Que dire des affaires aussi grotesques dans lesquelles, en violation du cadre légal et dans une opacité propice à lever toute suspicion, des marchés publics sont octroyés à des entreprises montées de toutes pièces, appartenant à des proches, et où des commissions faramineuses sont rétrocédées dans un pays où les rétro commissions ont cessé d’être, par la parole et la volonté du Chef, une infraction à la loi, à l’exemple des cas les plus récents.
Que dire ? Il s’agit clairement d’une délinquance financière institutionnalisée, à laquelle se livrent en toute impunité des agents publics, hauts fonctionnaires et dignitaires attitrés du pouvoir, tous sanctifiés par la banalisation de la pratique des retro commissions, opérant « dans les Aventures de Télémaques», où «mes ministres ne sont pas des voleurs», avec une «justice malade» et où certains malins flatteurs tentent de faire croire à l’opinion que la gouvernance ancienne serait responsable de ces fléaux! Trêve de balivernes !
Le Président de la République est-il au courant ?
C’est la question que tout le monde se pose, au vu de l’ampleur des scandales économico-financiers qui ternissent inexorablement son régime. A l’évidence son attitude questionne et ne rassure. Quelle valeur le Chef de l’état donne-t-il à sa parole ? Que fait-il de son devoir d’éthique et exemplarité ? Quand on se rappelle que dans l’un de discours prononcé le Président de la République, Chef de l’Etat, Chef du Gouvernement affirmait que : “la lutte contre l’impunité, contre la corruption et les antivaleurs, constituent les éléments centraux de ma stratégie, sans lesquels tout réel espoir de changement est impossible” ; son silence intrigant questionne et traduit un laxisme qui inquiète au vu de la montée en puissance de la criminalité financière imputable aux agents publics, au préjudice de l’État.

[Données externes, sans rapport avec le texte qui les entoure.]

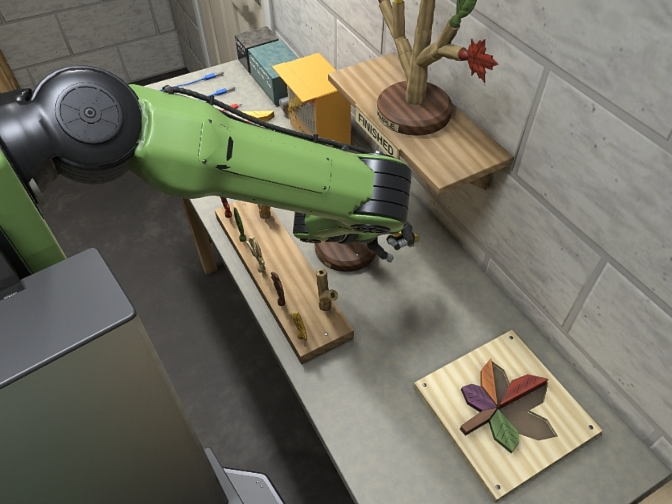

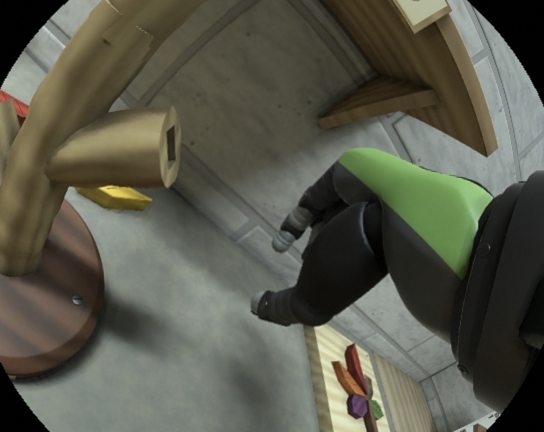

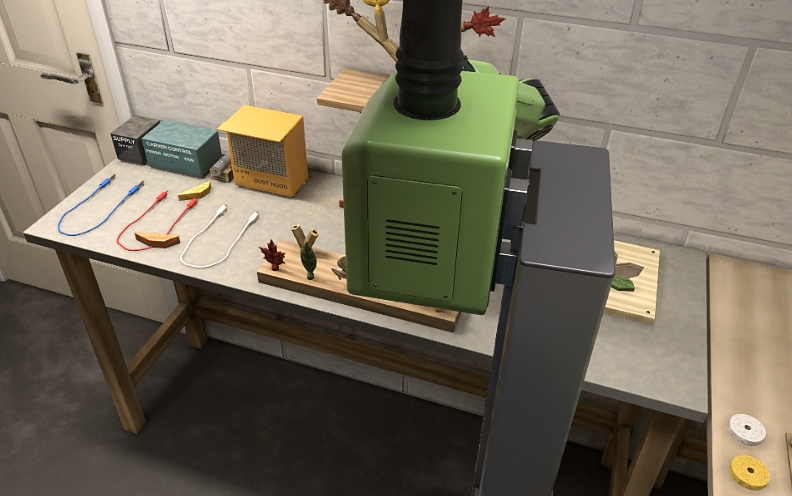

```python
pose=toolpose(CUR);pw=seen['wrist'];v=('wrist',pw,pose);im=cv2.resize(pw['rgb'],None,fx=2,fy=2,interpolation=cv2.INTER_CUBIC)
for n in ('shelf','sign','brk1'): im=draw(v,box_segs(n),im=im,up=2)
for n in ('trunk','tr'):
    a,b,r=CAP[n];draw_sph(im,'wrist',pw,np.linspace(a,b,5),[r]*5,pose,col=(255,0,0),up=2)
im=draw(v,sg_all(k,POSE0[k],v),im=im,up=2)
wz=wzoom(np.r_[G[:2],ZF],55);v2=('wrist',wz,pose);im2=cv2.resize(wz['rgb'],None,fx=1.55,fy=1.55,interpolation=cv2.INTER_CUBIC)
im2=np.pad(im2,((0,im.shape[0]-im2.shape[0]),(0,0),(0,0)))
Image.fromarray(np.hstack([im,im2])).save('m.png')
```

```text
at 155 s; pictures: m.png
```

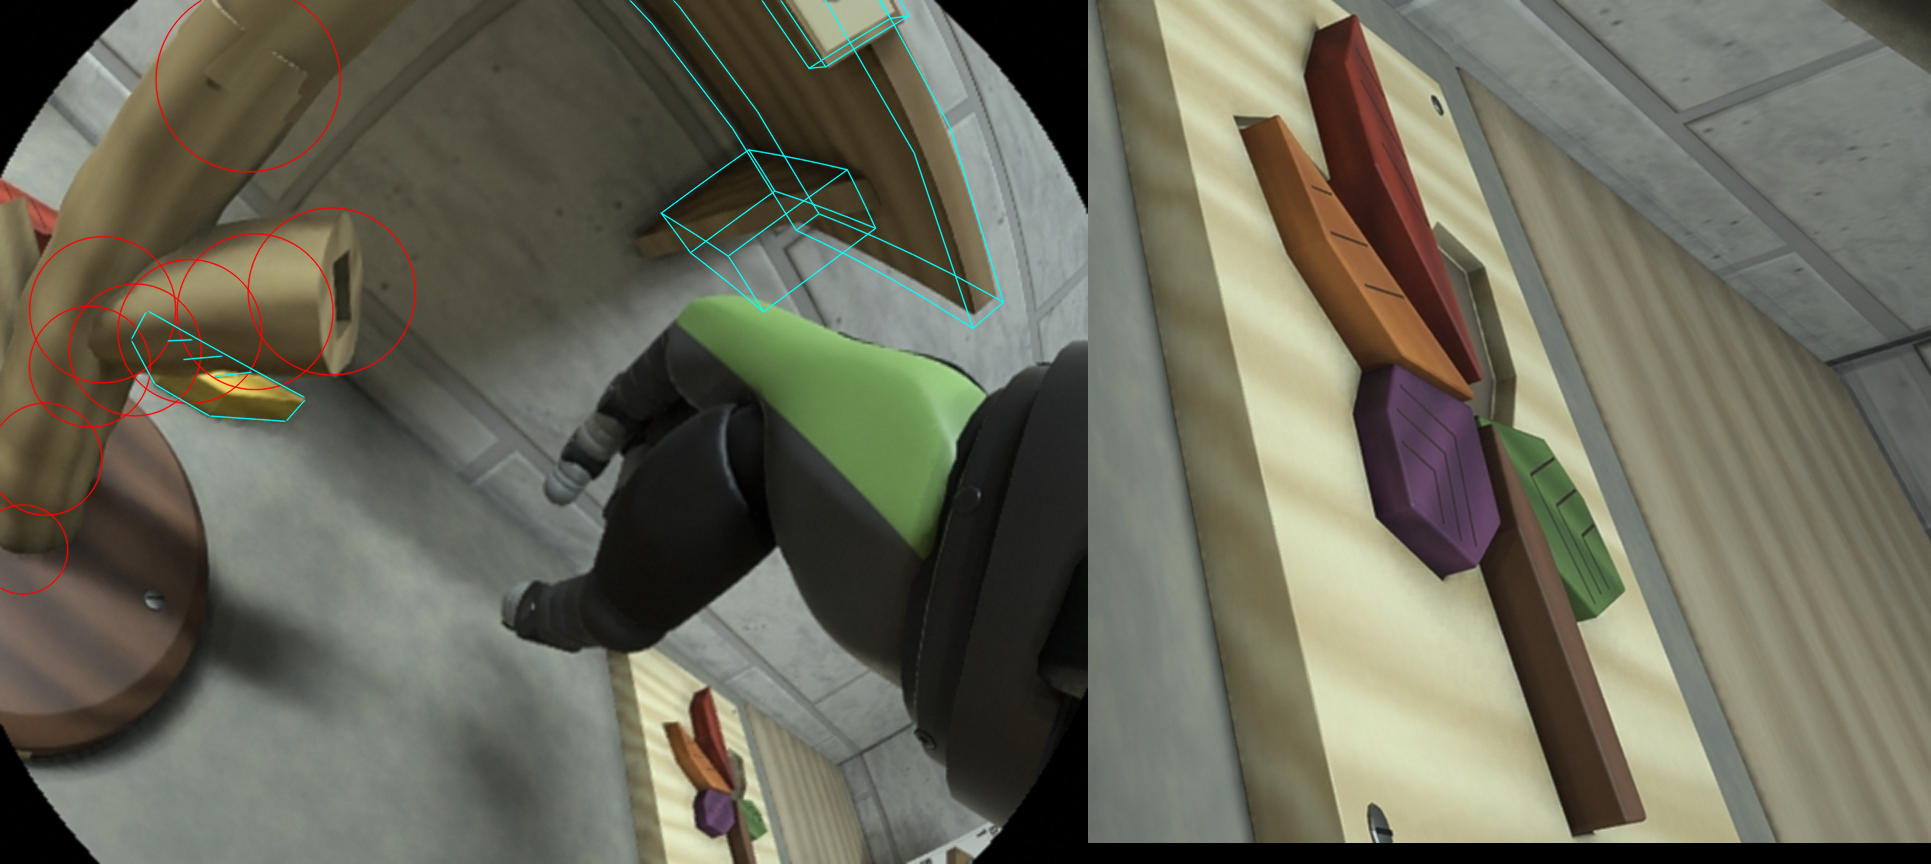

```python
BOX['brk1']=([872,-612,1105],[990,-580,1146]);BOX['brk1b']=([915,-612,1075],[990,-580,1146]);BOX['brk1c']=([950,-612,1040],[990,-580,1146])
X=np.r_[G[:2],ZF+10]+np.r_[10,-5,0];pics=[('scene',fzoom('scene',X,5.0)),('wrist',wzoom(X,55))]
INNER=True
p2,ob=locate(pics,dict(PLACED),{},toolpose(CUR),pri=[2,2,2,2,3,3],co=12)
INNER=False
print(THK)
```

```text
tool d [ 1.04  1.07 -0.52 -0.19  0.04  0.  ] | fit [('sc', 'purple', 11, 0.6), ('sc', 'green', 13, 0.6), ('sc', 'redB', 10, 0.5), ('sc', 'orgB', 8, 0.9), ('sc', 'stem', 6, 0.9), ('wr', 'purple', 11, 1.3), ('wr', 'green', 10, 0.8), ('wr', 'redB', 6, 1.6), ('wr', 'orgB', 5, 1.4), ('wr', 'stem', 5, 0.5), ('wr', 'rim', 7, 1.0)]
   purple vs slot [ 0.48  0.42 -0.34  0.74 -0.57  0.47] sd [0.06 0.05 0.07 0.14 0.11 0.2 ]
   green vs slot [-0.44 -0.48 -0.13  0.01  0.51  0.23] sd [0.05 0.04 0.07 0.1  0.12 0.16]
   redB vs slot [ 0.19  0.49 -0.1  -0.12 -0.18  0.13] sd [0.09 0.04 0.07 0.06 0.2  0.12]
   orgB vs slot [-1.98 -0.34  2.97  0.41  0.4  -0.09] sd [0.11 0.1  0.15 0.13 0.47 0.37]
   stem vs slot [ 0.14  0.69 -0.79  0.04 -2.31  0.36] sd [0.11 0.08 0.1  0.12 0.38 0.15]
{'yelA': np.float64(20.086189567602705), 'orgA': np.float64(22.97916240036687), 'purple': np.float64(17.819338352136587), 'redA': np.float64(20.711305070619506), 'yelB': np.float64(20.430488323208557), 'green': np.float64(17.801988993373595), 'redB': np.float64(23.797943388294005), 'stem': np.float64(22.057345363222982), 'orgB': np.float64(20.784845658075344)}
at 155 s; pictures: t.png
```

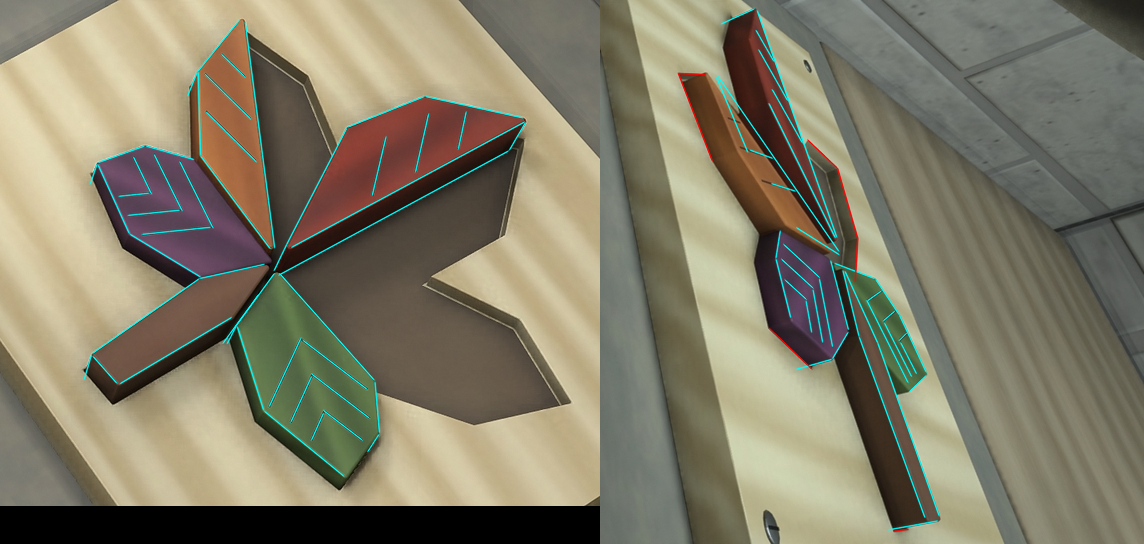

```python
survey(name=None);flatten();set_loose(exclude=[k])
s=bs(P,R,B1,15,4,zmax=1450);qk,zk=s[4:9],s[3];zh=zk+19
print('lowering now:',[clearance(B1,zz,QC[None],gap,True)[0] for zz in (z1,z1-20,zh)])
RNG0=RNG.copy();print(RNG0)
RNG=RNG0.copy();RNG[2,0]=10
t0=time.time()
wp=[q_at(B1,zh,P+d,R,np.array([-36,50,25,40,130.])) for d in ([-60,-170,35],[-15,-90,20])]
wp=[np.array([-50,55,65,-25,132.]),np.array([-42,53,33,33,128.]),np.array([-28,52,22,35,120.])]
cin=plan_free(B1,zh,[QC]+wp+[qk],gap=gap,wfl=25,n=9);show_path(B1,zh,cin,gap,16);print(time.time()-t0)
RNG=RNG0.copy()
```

Il y a lieu de se demander qui trompe qui ? “On peut tromper une partie du peuple tout le temps et tout le peuple une partie du temps, mais on ne peut pas tromper tout le peuple tout le temps.” ; Abraham Lincoln (1809-1865)
C’est à l’aune de son attitude en matière de lutte contre la corruption que le peuple jugera le président de la république quant à son engagement « à ne plus reproduire les erreurs du passé ». En attendant, force est de relever que toutes ces dérives rappellent combien les pratiques du crime organisé hypothèquent notre avenir commun et mettent gravement en danger le pays.